An Overview of the Traditional IRA
A Traditional IRA is an ‘individual retirement arrangement’ (IRA) that is designed as a retirement investment. Traditional IRA accounts are held at custodian institutions for the benefit of the investor, such as a bank or brokerage institution. Many investors are attracted to the Traditional IRA as some individuals are eligible for tax deductions for the amounts contributed. There are contribution limitations and income limitations for annual contributions, so it is important to determine eligibility by checking with the IRS or investment professional prior to making any investment decisions.
In addition to annual restrictions on the contributions, there are more restrictions with a Traditional IRA than a Roth IRA with regards to withdrawals. Unlike the Roth IRA, there are required mandatory distributions at the age of 70½. Also, unlike the Roth IRA which offers the ability to take withdrawals on the principal contributed prior to the age of 59½, any withdrawals from a Traditional IRA prior to this age will be taxed and have an early withdrawal penalty of 10%.

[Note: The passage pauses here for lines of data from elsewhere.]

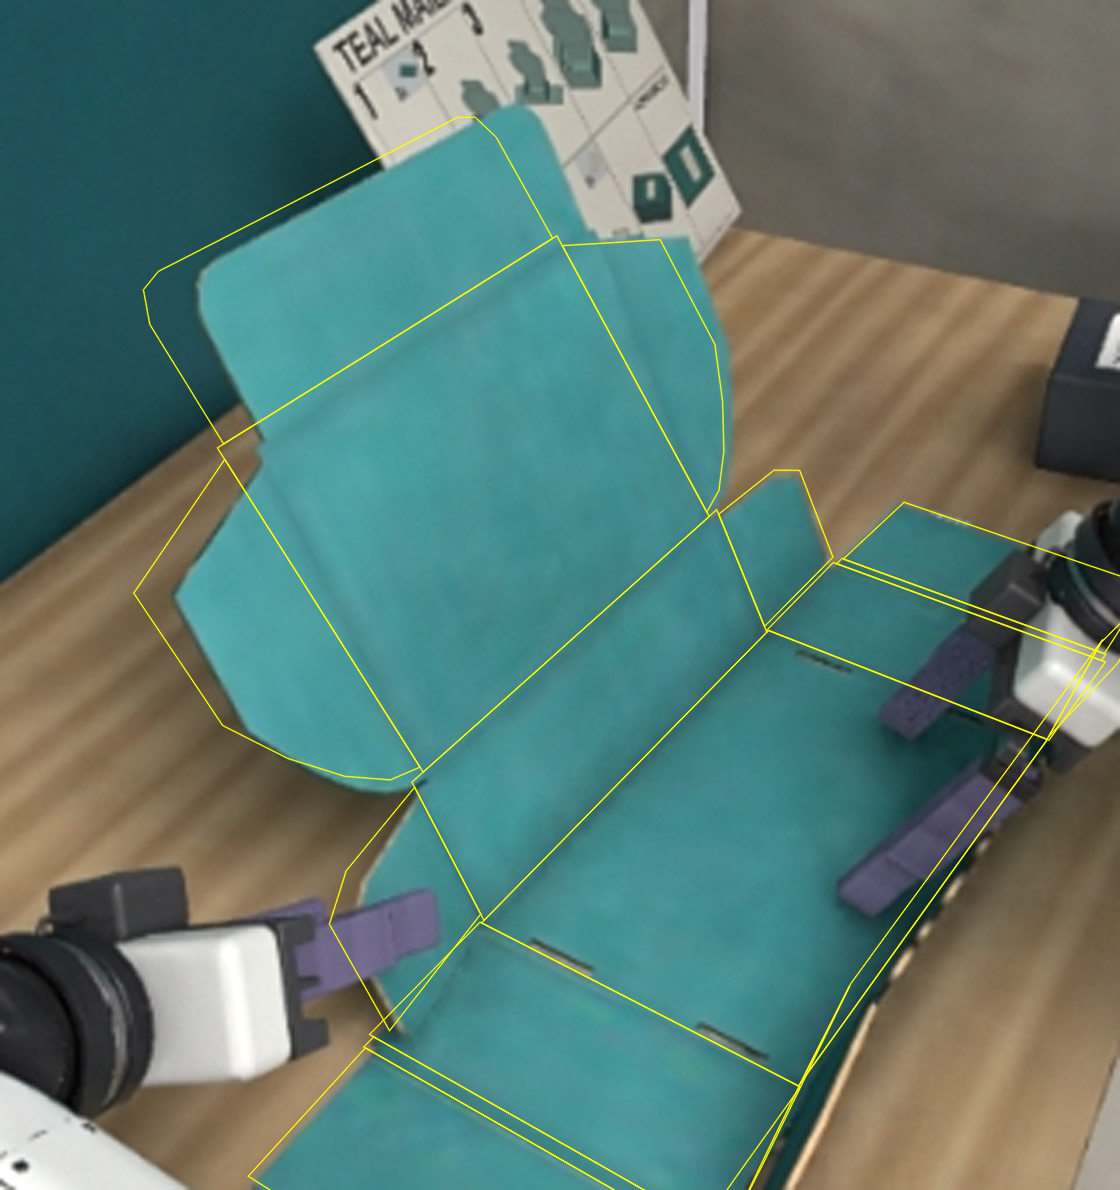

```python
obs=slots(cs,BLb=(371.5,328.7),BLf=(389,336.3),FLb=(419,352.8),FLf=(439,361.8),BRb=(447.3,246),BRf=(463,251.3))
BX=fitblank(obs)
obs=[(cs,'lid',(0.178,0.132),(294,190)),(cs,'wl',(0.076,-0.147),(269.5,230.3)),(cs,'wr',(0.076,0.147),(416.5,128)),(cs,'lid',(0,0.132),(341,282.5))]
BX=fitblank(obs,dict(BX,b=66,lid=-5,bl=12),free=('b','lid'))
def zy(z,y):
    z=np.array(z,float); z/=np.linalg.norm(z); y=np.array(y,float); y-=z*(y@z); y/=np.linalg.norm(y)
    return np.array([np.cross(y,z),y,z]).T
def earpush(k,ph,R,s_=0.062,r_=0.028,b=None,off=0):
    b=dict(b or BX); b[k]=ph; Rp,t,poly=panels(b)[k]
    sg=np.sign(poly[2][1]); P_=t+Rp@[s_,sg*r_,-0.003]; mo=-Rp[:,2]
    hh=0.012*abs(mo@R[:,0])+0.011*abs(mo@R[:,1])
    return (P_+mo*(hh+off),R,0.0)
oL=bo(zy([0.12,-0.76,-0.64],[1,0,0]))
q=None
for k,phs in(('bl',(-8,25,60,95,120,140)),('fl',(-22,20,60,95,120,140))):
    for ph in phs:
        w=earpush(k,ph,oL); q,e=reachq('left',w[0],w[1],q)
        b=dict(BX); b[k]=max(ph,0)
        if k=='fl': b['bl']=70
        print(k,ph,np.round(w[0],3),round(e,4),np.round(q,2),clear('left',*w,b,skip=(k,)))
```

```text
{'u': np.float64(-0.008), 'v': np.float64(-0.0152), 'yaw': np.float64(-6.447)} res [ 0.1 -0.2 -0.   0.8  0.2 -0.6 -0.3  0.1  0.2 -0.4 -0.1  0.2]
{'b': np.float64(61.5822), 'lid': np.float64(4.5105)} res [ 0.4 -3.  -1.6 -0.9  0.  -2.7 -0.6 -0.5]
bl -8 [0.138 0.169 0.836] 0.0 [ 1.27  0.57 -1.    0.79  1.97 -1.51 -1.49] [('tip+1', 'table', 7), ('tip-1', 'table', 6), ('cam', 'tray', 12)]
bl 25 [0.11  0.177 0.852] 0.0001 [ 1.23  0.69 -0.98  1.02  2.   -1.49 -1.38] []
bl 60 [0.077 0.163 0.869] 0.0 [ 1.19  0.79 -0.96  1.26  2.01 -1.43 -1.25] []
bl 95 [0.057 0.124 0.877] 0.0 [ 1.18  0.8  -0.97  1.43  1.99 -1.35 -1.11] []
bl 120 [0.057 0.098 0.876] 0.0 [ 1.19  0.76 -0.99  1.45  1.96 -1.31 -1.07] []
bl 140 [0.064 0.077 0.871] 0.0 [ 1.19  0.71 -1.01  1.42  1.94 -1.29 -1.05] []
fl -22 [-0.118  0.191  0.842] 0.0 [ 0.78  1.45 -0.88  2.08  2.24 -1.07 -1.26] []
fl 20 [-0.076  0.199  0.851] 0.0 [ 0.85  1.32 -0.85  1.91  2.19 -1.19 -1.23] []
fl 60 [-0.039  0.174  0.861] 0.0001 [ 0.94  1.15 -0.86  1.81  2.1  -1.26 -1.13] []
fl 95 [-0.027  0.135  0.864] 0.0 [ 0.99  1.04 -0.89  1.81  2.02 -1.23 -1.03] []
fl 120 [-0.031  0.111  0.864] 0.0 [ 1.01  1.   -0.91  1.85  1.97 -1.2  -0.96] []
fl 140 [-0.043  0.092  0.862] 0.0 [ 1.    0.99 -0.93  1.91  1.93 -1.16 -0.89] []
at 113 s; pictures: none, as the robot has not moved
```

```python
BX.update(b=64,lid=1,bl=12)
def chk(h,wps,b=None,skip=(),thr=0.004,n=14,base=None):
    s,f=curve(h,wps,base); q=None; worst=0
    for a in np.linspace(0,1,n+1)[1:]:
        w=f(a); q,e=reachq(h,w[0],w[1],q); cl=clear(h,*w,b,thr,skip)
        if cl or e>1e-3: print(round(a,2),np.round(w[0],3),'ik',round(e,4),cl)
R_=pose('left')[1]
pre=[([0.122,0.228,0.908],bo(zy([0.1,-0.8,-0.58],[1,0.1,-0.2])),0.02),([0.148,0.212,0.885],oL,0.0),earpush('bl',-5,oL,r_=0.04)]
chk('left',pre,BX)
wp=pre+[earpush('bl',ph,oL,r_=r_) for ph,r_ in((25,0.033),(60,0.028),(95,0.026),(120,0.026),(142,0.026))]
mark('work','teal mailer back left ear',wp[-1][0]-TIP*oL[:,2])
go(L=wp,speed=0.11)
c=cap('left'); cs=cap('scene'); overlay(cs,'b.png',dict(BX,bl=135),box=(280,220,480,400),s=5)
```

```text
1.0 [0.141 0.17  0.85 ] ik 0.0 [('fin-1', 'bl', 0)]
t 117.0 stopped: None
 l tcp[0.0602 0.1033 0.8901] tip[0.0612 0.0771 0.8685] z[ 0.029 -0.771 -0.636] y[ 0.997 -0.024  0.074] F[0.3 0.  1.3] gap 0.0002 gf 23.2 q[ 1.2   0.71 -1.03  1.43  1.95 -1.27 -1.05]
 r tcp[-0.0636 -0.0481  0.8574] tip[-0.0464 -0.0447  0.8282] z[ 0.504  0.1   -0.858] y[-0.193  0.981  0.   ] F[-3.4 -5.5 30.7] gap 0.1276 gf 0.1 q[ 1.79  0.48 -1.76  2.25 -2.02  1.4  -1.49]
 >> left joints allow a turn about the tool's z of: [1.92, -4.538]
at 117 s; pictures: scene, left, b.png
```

There are several advantages of saving into a Traditional IRA, including:
- The contributions to a Traditional IRA are often tax deductible, working to lower the investor’s total annual taxable income. This tax benefit is immediately realized, in contrast with the Roth IRA that will not show tax benefits until withdrawal after the age of 59½. For many, the ability to immediately reap the benefits of these tax savings overshadows the potential tax benefits of a Roth IRA.
- For investor’s who believe that they are going to reduce their annual tax bracket in retirement, the Traditional IRA offers additional benefits over the Roth IRA.
- New rules allow eligible investors to convert their Traditional IRA accounts into Roth IRA accounts. For some, this can offer long term tax benefits.
Some disadvantages of the Traditional IRA include:
- There are income eligibility requirements for the ability to deduct contributions into a Traditional IRA on a regular basis. These requirements can often be low, so it is important to review them prior to making contributions to a Traditional IRA.
- Withdrawals from a Traditional IRA are treated as ordinary income tax and can substantially increase an investor’s taxes if the amount inside of the Traditional IRA account is substantial. It is advised to have an expert work with an investor to determine the amounts that should be withdrawn annually in order to reduce the overall tax liability due annually.
- Traditional IRA’s are subject to a mandatory withdrawal rule, meaning that investor’s must start taking withdrawals from their accounts after the age of 70½. If proper planning did not take place, these mandatory withdrawals may raise the investor’s annual income tax bracket.
- If an investor makes early withdrawals from this account prior to the age of 59½, there is a 10% early withdrawal penalty imposed in addition to the federal income taxes that would also be assessed on the amount withdrawn.